Deepak and his team are forced to go ahead with the operation after realising Veera Bhoga Vasantha Rayalu has another set of 300 individuals as hostages. Meanwhile, a man dressed as Santa Claus murders the girls whom Vinay and his team had rescued. Surya’s orphaned son, Nikhil (Master Snehith), who was admitted at the orphanage, runs away and dresses up as a girl, hoping to discover the kidnappers, and is successfully taken away. Vinay discovers that his father has committed suicide. Veera Bhoga Vasantha Rayalu, instead of releasing the hostages, sets them ablaze, who are later revealed to also have been criminals. The team manages to find a sketch of his appearance, and traces his location. Meanwhile, Vinay realises that the house has not gone missing, but rather the number plates outside all the houses have been changed to make it look like the boy’s house was missing. The corpses of the boy’s parents are also discovered. Nikhil escapes from his kidnappers after being discovered. Vinay discovers that the young boy was the one responsible for the murder of his parents, the forging of the missing house, as well as the suicide of his father.
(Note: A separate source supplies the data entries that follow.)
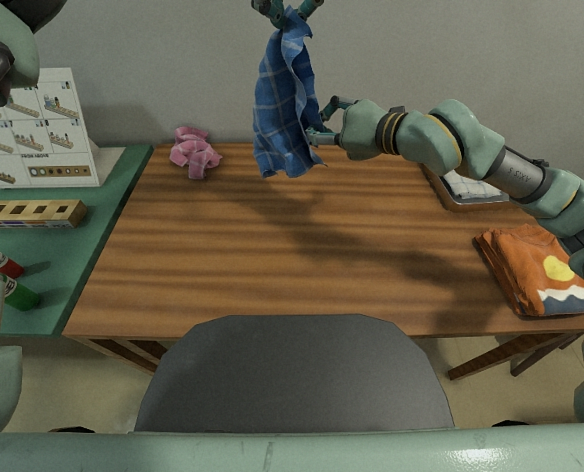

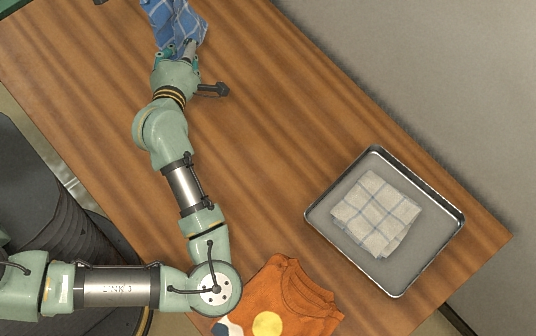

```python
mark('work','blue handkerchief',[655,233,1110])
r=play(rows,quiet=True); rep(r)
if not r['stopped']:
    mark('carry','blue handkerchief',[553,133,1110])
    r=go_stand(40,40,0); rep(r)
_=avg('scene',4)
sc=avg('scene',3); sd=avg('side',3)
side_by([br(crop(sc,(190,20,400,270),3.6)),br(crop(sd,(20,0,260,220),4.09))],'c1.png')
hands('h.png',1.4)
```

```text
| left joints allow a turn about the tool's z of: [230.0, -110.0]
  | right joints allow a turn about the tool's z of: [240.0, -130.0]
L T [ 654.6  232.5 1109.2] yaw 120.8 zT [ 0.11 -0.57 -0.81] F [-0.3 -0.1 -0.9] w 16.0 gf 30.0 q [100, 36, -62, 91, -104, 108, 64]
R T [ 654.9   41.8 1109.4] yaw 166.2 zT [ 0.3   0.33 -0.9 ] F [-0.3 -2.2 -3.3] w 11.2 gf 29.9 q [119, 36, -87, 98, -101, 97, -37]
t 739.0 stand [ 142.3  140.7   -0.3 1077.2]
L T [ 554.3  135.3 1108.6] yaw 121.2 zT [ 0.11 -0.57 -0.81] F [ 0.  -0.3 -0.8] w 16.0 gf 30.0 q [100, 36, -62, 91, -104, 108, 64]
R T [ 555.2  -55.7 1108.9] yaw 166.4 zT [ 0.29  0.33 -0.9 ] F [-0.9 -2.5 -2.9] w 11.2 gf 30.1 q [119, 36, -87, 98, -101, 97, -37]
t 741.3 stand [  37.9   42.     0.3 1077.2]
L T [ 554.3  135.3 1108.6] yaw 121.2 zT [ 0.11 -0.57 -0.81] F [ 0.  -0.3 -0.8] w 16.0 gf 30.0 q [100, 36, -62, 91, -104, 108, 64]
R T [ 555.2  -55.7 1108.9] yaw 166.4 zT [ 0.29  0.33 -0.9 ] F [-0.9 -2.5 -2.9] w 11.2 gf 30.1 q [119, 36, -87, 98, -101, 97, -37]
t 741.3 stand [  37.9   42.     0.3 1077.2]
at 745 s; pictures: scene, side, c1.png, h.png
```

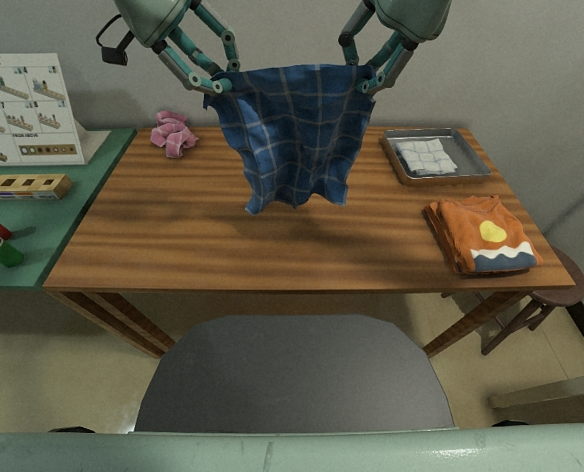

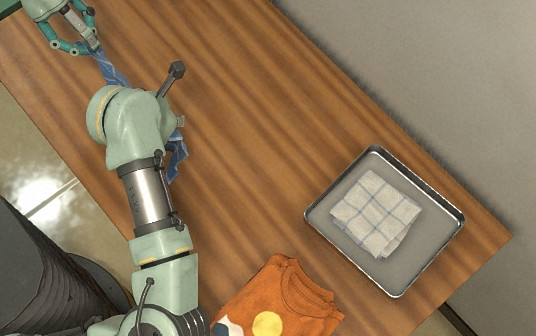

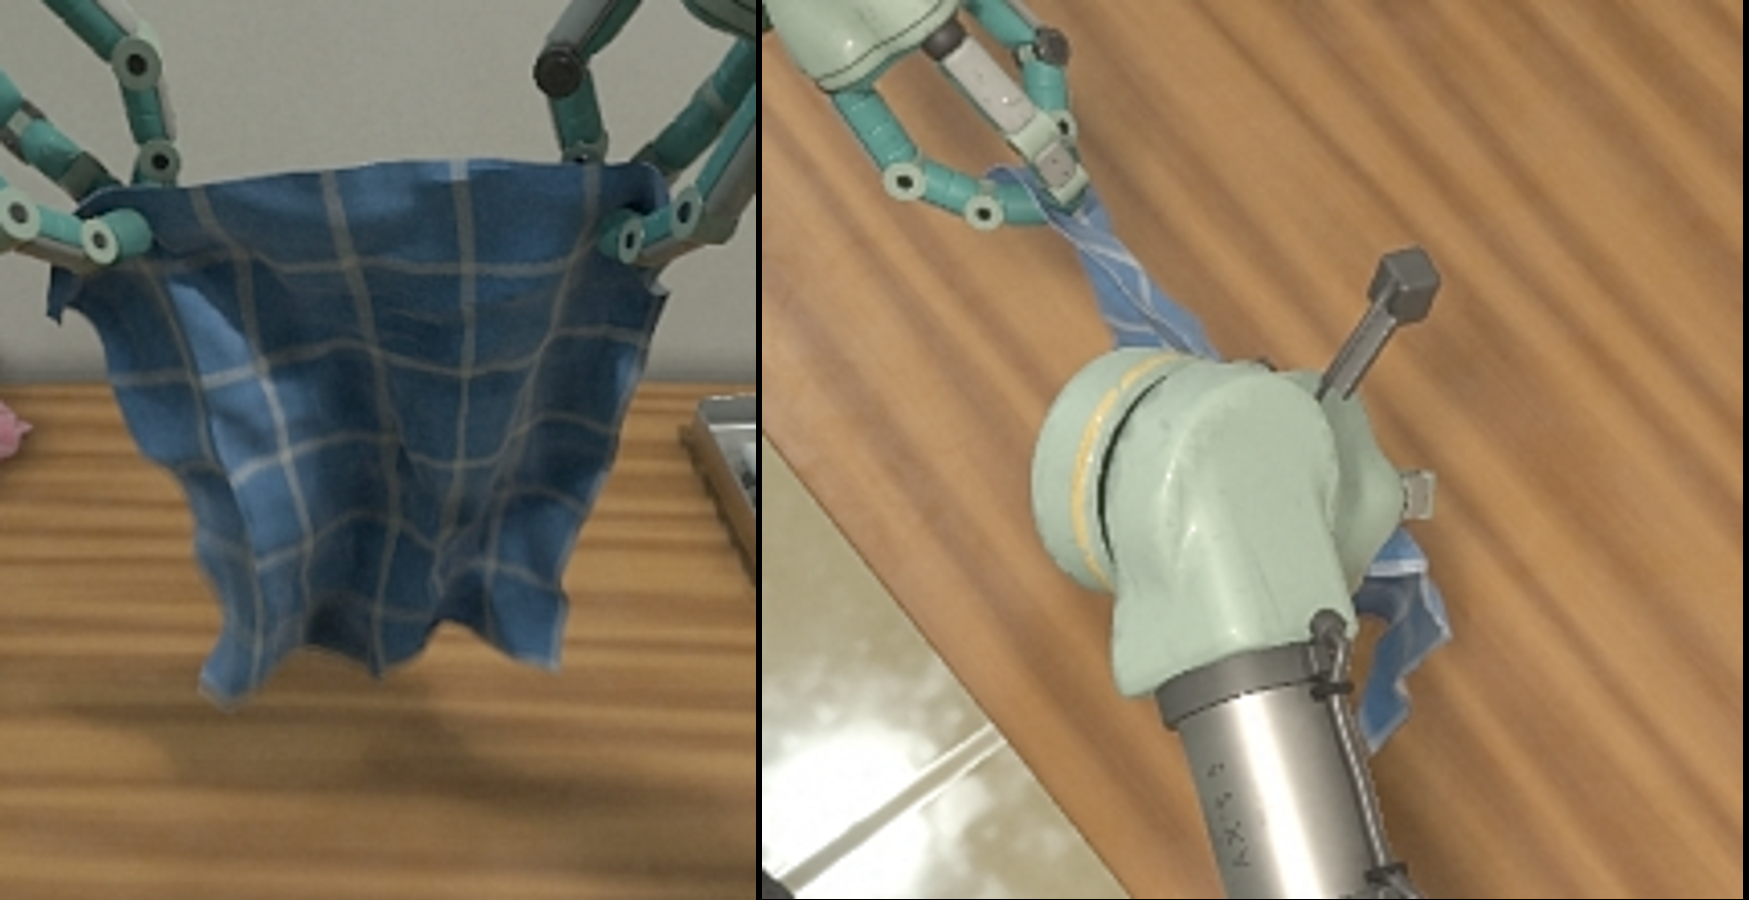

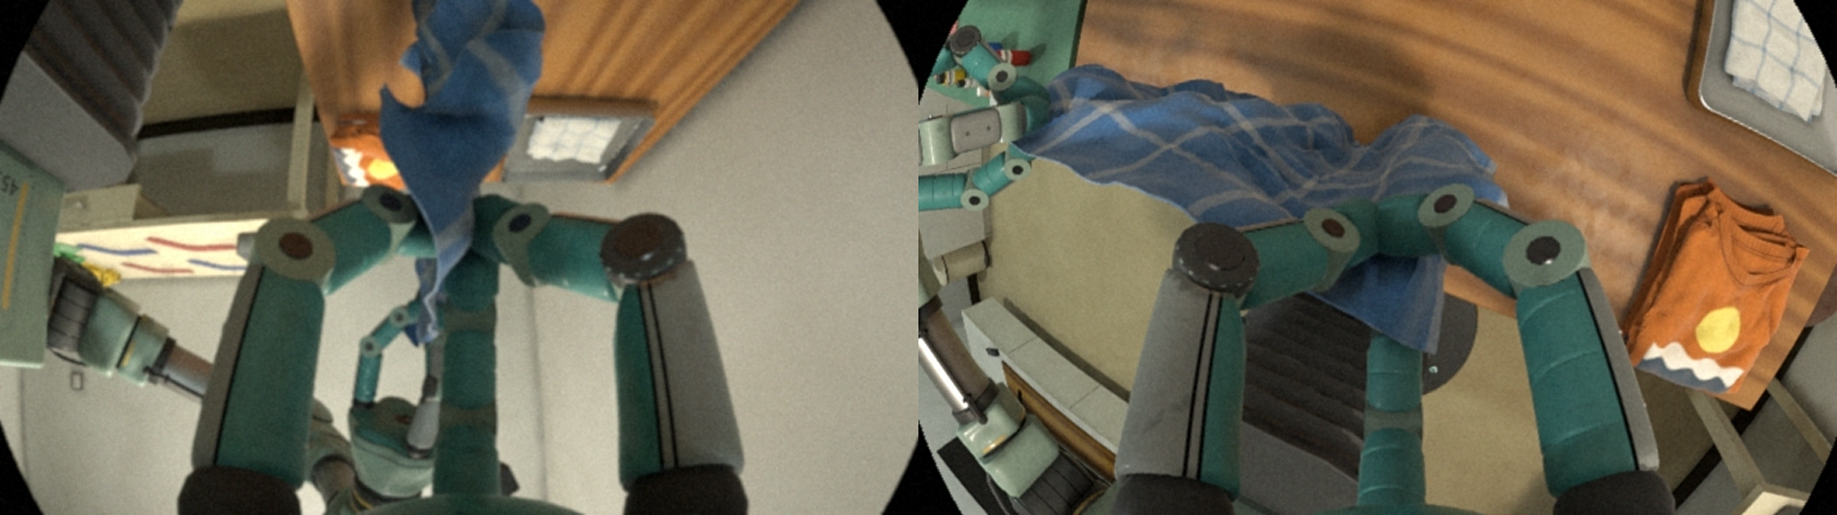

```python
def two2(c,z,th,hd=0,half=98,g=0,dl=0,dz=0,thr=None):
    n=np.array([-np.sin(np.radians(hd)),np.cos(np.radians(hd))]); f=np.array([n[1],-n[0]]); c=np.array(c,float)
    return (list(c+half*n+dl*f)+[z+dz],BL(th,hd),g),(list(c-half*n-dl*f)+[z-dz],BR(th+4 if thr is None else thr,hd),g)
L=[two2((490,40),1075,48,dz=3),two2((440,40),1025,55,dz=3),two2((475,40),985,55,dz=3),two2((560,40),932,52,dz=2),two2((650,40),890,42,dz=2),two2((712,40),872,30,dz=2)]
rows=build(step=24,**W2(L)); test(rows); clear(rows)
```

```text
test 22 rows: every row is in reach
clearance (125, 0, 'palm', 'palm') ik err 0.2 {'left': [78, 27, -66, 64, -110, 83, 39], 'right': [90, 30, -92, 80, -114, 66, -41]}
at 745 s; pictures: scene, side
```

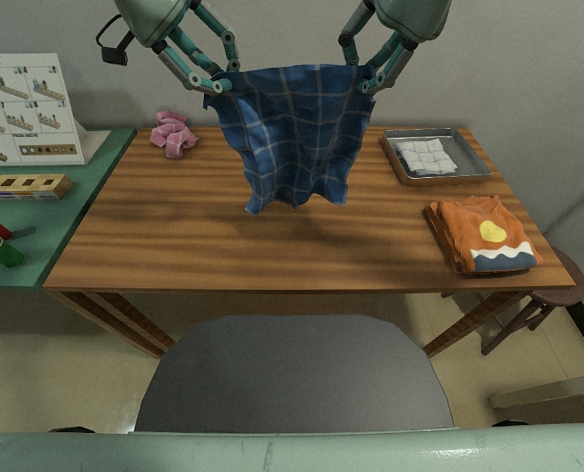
It is revealed at this juncture that the story takes place in three different timelines; Veera Bhoga Vasantha Rayalu, Nikhil and the boy are all revealed to be the same person. It is revealed that Vinay’s father, the negligent Srinivasa Rao, was the head of the kidnappers’ racket that killed Surya. Years later, the kidnappers themselves adopted Nikhil from the orphanage, not realising who he was, and were killed by him, which brought Nikhil to Vinay, and he blackmailed Vinay’s father into suicide.

In the present, Deepak, Neelima and an older Vinay corner Nikhil / Veera Bhoga Vasantha Rayalu into a dilapidated building, but the latter successfully escapes from there. An epilogue shows a much older Nikhil and hints at a sequel.

== Cast ==

- Sree Vishnu as Nikhil / Veera Bhoga Vasantha Rayalu
  - Master Charith Manas as 15-year-old Nikhil
  - Master Snehith as young Nikhil
- Nara Rohit as Deepak Reddy
- Sudheer Babu as SI, later DSP, Vinay Rao
- Shriya Saran as Inspector Neelima
- Ravi Prakash as Dr. Surya, Nikhil's father
- Shashank as Constable Ramarao, also part time Private Investigator
- Srinivasa Reddy as Constable 403
- Manoj Nandam as Udhav
- Rajeswari as Dr. Surya’s wife, Nikhil's mother
- Edida Sriram
- Anantha Prabhu as Circle Inspector Srinivasa Rao, Vinay's father
- Giridhar as Investigation Unit Officer
- Naveen Neni as Constable 401
- Shashidar
- Prasanth Karthi

== Promotion ==
The first look poster was released on 11 July 2018.

==Soundtrack==

The soundtrack was composed by Mark K Robin and released by Mango Music.

Track list
| No. | Title | Lyrics | Singer(s) | Length |
|---|---|---|---|---|
| 1. | "The World is Dying" | Kenny Edward | Manisha Eerabathini | 3:33 |
| 2. | "Veera Bhoga Vasantha Rayalu (Title Song)" | Vivek Hariharan | Anurag Kulkarni | 2:44 |
| Total length: |  |  |  | 6:17 |

== Reception ==
=== Critical reception ===
The Times of India gave 2 out of 5 stars stating, "Veera Bhoga Vasantha Rayalu is a film that tries to take on too much at once and fails at it". IndiaGlitz gave 2 out of 5 stars writing, "A multi-thread thriller gone wrong. A misplaced narrative style and wrong kind of performances".